Sábado, 23.
Tendo ido ao barbeiro, gozei intimamente
por não ter aberto a boca para entreter o técnico com respostas moles e inúteis.
O salão, inundado de “treinadores de bancada”, fez o serviço por mim.
Estou-lhes grato e comungo inteiramente com tudo o que disseram e até dos
palavrões que dirigiram a jogadores e directores desportivos. A “ciência”
desportiva é um mundo inesgotável de verborreia e descargas psicológicas
aterradoras.
- Outro dia o Corregedor que não dorme na forma, deixou-me o último
número da velha revista da resistência ao fascismo, Seara Nova, hoje propriedade da Intervenção Democrática que ele
dirige. A capa reproduz um bom trabalho do Carlos Rocha Pinto que eu julgava
acabado para a pintura, mas que o João quer discretamente incentivá-lo oferecendo-lhe
aquela oportunidade. Aqui está um gesto nobre que tem tudo a ver com a geração
que saiu dos tempos difíceis da última Grande Guerra.
- Outro dia, aquele “artista” que nos saiu ao caminho, tratava o
Corregedor por comendador e ele farto de descer de categoria: ”Ó homem não me
trate por comendador eu sou Corregedor!” De facto, com efeito! Eu também
preferia ser corregedor a comendador. Cavaco Silva fazia de qualquer amigalhaço
um comendador e fez muitos, agora corregedor...
- A propósito, eu não nego que tenho uma
estima estético-saudosa por aqueles velhos comunistas de antanho. No caso do
João Corregedor da Fonseca, somos velhos amigos de há várias décadas, mas hoje
junto à nossa amizade uns pozinhos de ternura.

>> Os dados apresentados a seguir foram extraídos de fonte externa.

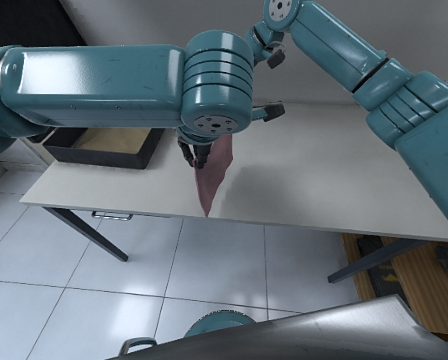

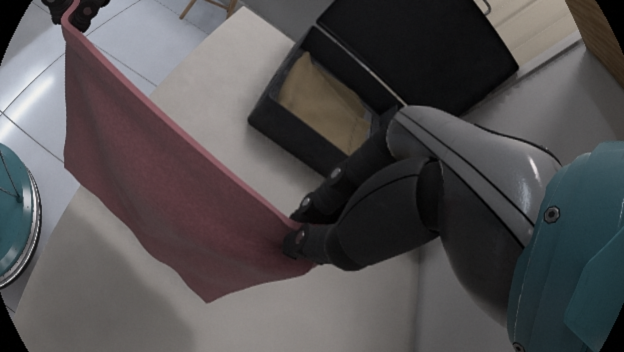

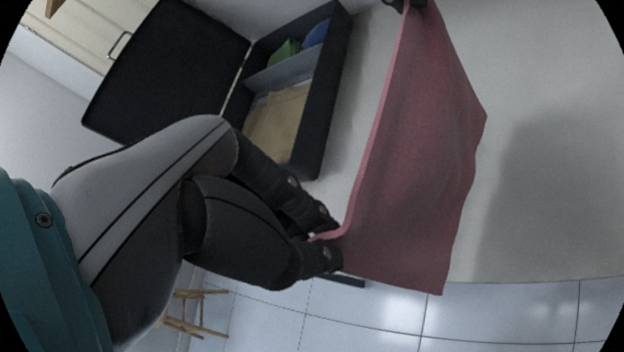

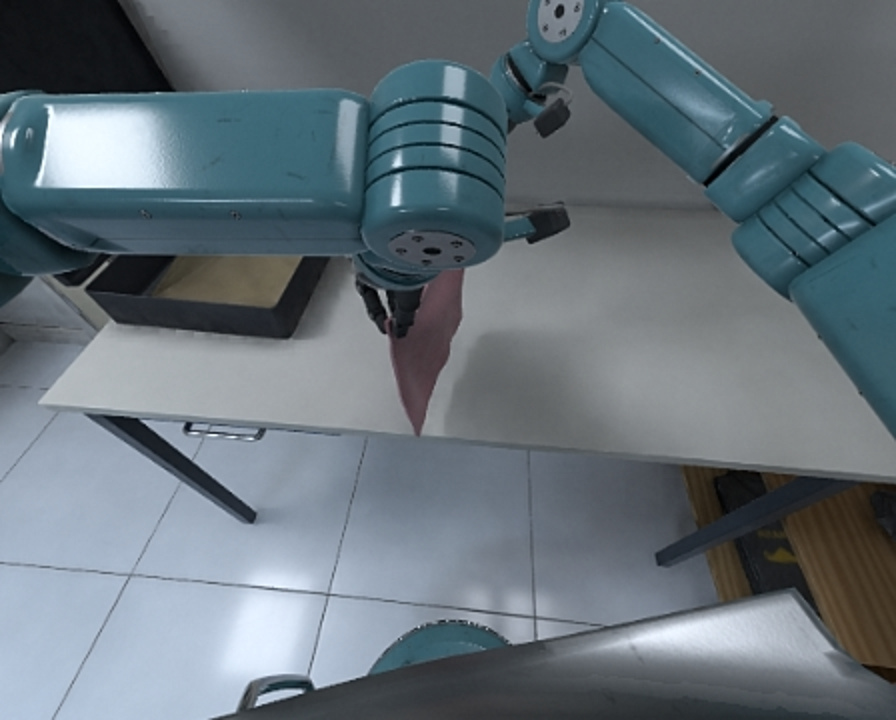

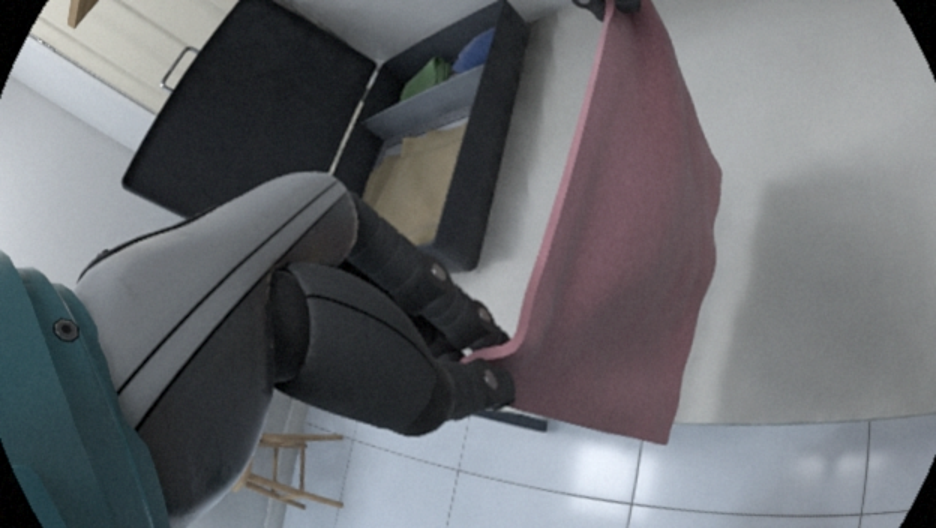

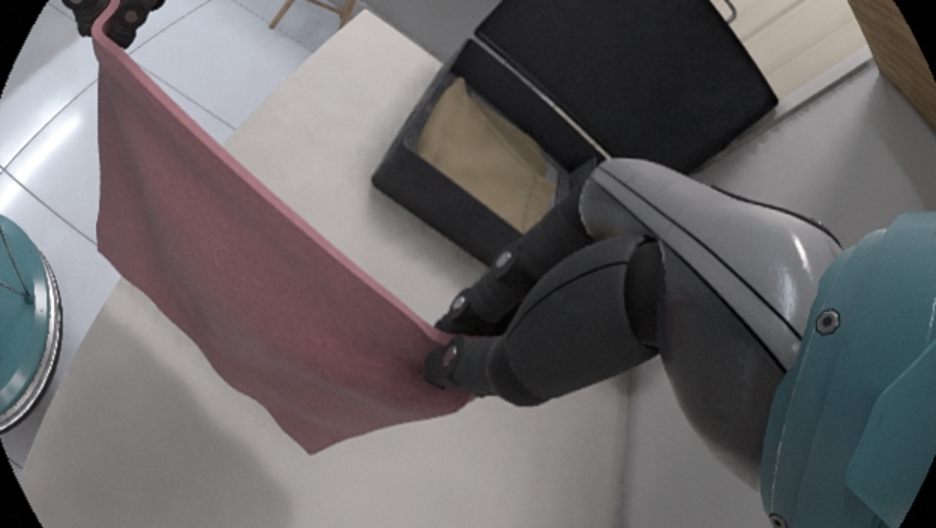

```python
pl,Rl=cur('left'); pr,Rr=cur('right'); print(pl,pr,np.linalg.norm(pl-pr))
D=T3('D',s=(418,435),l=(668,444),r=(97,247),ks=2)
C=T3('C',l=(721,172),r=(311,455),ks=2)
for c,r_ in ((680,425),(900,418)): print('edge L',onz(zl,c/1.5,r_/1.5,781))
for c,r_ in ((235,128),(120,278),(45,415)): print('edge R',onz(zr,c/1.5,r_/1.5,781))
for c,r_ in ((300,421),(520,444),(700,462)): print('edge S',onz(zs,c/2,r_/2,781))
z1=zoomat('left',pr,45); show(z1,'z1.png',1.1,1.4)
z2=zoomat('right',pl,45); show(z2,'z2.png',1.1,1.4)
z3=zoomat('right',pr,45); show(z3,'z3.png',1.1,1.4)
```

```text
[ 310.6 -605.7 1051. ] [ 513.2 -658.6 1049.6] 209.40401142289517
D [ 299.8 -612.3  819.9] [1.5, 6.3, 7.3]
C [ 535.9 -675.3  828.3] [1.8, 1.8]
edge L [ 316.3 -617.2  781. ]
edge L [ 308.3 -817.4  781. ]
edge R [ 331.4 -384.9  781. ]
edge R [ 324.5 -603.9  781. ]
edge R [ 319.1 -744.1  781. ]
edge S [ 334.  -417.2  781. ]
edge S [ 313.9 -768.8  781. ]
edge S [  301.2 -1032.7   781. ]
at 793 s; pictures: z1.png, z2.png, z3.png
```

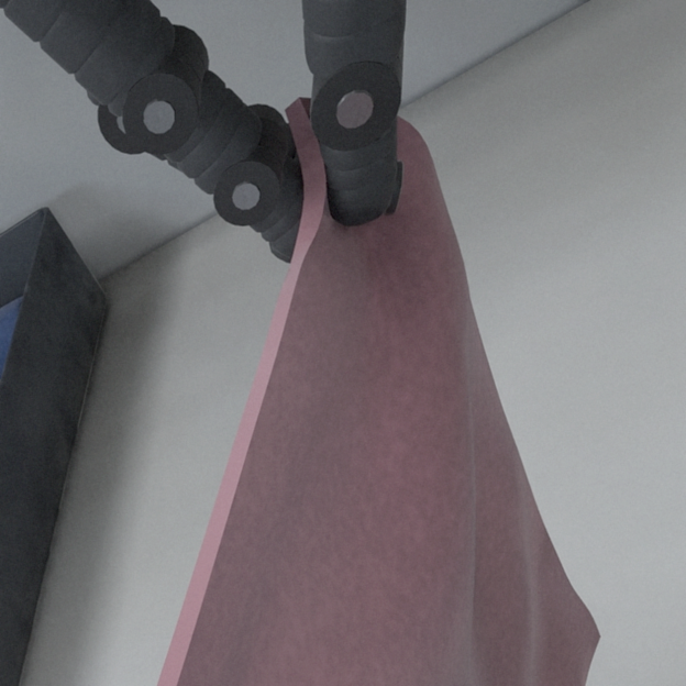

Porque ele está intacto de
tradições, filosofia de vida, crença nos ideais revolucionários, nas paixões
sociais e sindicais, nas raivas, nos pequenos ódios que não beliscam, nos
ímpetos que o exaltam, no vómito das raivas antigas, como se o tempo fosse uma
joia sem preço e, por isso, frágil e sólido capaz de transformar a sociedade
com o brilho que cintila quando o sol lhe bate em cheio. O facto de ter ocupado
altos cargos, não o mudou em nada. Ele vive a cem à hora, na pressa de levar a
carta a Garcia. No caso a mensagem revolucionária que parece sempre nova mesmo
que os seus tópicos sejam velhos de um século e a música jorre de um vetusto Steinway.
Ali, à mesa do café, quando nos preparávamos para debandar, ele entregou a cada
um de nós uma folha que narra com o mesmo ímpeto de há 40 anos, o “Apelo à
participação” nas Comemorações Populares do 42º Aniversário do 25 de Abril, com
a indicação de “não faltem”. O conteúdo das quatro páginas, é o mesmo que conhecemos
depois da instauração da democracia, mas isso pouco importa posto que a
democracia popular ainda não foi implementada e persiste como alvo a atingir. Defender
Abril é persistir no sonho da sociedade sem classes, na destruição da sociedade
de consumo, na aplicação da doutrina marxista-leninista que toma por enquanto o
bastião da defesa da Constituição.
- A indústria automóvel que sempre se esteve nas tintas para o Planeta e
não aprendeu nada com os crimes da Volkswagen, está de novo na ribalta. Desta
vez, uma série de marcas aldrabou o fabrico de vários modelos, induzindo os
condutores de determinado consumo quando na realidade gastam muito mais. Não se
pode confiar em alguém, privado ou público, individual ou colectivo, cuja
principal obsessão na vida é ganhar dinheiro.